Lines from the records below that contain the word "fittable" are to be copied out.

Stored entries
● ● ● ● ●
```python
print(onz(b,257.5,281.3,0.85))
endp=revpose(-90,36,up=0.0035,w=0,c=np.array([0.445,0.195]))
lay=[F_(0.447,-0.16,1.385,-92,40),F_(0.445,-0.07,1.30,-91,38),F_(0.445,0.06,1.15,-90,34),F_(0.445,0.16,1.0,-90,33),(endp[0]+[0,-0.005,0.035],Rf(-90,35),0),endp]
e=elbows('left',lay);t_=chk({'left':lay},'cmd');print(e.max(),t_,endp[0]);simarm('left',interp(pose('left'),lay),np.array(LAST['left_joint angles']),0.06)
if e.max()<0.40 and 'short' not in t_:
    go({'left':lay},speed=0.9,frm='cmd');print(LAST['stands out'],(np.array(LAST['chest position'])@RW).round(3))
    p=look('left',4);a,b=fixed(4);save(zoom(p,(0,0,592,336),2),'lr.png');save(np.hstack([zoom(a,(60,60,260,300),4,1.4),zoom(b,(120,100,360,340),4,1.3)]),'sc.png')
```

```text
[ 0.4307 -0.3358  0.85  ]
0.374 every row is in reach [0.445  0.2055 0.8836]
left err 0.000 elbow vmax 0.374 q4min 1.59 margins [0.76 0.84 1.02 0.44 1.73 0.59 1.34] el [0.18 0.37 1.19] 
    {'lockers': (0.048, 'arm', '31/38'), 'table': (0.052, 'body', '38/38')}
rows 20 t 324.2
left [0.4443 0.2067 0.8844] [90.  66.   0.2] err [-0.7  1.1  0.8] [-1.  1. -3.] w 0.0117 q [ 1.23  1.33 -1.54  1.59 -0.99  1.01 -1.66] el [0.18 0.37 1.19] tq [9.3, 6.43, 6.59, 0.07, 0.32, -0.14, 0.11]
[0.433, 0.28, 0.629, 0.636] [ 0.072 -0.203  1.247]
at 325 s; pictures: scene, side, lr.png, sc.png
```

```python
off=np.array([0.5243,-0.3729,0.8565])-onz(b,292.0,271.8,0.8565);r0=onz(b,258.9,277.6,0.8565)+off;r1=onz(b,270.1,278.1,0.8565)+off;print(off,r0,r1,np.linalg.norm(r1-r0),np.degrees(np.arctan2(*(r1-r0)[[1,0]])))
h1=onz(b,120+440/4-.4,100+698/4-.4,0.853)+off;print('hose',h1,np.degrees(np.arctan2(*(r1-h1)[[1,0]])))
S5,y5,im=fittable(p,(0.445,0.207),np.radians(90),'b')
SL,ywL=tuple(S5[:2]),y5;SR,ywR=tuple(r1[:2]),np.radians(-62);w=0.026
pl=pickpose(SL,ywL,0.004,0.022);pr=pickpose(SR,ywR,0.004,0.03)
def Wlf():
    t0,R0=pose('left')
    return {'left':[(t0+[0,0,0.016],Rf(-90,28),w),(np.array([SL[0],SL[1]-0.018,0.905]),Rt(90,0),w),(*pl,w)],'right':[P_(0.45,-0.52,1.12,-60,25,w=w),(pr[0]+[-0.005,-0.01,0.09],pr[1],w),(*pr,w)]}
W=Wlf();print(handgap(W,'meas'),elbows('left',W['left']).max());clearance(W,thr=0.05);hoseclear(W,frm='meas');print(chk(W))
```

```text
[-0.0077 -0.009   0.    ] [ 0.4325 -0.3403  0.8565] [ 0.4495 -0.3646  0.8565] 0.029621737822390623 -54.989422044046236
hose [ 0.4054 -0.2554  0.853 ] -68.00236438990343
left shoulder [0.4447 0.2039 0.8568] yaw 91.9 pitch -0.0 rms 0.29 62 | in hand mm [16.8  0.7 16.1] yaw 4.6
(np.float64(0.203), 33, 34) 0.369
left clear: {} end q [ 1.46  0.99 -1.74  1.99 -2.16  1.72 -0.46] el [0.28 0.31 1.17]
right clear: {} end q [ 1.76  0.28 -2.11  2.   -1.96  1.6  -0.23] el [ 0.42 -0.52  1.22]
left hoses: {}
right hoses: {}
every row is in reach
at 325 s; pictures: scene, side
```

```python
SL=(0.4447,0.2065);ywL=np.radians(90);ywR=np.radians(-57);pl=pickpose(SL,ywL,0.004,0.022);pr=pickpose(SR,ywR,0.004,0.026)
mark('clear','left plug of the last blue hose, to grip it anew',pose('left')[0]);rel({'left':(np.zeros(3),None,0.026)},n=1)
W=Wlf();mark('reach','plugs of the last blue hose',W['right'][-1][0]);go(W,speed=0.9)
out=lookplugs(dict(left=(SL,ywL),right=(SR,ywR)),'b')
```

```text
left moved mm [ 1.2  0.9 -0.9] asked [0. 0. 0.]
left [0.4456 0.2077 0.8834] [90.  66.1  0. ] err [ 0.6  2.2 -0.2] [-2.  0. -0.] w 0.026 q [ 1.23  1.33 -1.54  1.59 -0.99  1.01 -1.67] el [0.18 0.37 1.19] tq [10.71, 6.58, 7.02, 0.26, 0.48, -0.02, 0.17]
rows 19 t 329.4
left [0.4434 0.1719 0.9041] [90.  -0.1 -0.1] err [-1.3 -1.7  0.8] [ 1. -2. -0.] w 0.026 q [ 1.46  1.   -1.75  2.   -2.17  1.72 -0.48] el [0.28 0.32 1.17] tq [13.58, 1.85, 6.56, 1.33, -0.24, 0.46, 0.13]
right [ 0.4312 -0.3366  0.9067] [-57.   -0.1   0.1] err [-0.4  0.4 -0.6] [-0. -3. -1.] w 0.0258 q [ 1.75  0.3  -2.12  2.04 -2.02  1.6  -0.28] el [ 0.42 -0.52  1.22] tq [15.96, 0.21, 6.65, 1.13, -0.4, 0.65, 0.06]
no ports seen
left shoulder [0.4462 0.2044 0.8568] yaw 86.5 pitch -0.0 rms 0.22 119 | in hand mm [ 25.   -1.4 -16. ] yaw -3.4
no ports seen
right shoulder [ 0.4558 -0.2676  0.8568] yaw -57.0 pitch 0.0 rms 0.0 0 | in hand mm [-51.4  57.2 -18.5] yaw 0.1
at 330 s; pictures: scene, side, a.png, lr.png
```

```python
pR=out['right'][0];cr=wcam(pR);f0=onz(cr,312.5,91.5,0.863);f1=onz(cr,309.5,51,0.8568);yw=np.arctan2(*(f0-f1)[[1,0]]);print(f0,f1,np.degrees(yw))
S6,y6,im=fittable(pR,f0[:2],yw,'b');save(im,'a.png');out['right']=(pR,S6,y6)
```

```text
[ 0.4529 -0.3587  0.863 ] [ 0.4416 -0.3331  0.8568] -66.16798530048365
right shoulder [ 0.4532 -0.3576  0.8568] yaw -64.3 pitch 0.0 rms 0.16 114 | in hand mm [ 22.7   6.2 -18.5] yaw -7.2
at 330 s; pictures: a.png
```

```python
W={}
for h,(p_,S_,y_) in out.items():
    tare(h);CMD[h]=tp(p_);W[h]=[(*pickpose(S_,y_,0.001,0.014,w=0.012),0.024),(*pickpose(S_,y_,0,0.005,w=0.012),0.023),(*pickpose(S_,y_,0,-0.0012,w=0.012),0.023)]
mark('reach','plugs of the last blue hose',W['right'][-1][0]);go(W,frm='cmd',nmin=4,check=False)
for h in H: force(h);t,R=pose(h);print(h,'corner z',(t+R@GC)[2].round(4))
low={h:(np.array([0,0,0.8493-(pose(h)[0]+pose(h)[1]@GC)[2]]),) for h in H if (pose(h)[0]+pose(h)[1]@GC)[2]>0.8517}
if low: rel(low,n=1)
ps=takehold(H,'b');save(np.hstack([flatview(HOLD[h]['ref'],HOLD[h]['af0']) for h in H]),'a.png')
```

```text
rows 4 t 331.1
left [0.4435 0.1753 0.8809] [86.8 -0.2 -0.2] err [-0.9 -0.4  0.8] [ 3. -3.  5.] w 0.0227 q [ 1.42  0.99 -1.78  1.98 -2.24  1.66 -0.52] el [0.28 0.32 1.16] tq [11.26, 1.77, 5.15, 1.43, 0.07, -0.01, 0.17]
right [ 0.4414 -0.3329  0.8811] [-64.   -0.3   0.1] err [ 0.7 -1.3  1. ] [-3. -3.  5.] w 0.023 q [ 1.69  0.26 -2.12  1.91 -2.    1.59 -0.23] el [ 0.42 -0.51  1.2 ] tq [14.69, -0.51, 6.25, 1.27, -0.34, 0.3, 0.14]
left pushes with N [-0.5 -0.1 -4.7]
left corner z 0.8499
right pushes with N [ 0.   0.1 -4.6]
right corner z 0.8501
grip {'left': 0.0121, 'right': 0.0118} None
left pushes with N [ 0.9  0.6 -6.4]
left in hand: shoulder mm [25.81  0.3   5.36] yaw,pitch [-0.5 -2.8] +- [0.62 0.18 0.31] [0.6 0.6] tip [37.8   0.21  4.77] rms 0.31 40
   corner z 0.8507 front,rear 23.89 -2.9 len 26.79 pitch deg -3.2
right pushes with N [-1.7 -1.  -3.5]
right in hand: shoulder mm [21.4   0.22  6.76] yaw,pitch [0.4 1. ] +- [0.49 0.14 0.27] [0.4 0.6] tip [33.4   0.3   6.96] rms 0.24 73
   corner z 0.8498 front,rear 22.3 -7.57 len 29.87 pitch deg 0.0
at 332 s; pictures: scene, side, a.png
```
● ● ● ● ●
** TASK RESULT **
S5,y5,im=fittable(p,(0.445,0.207),np.radians(90),'b')
S6,y6,im=fittable(pR,f0[:2],yw,'b');save(im,'a.png');out['right']=(pR,S6,y6)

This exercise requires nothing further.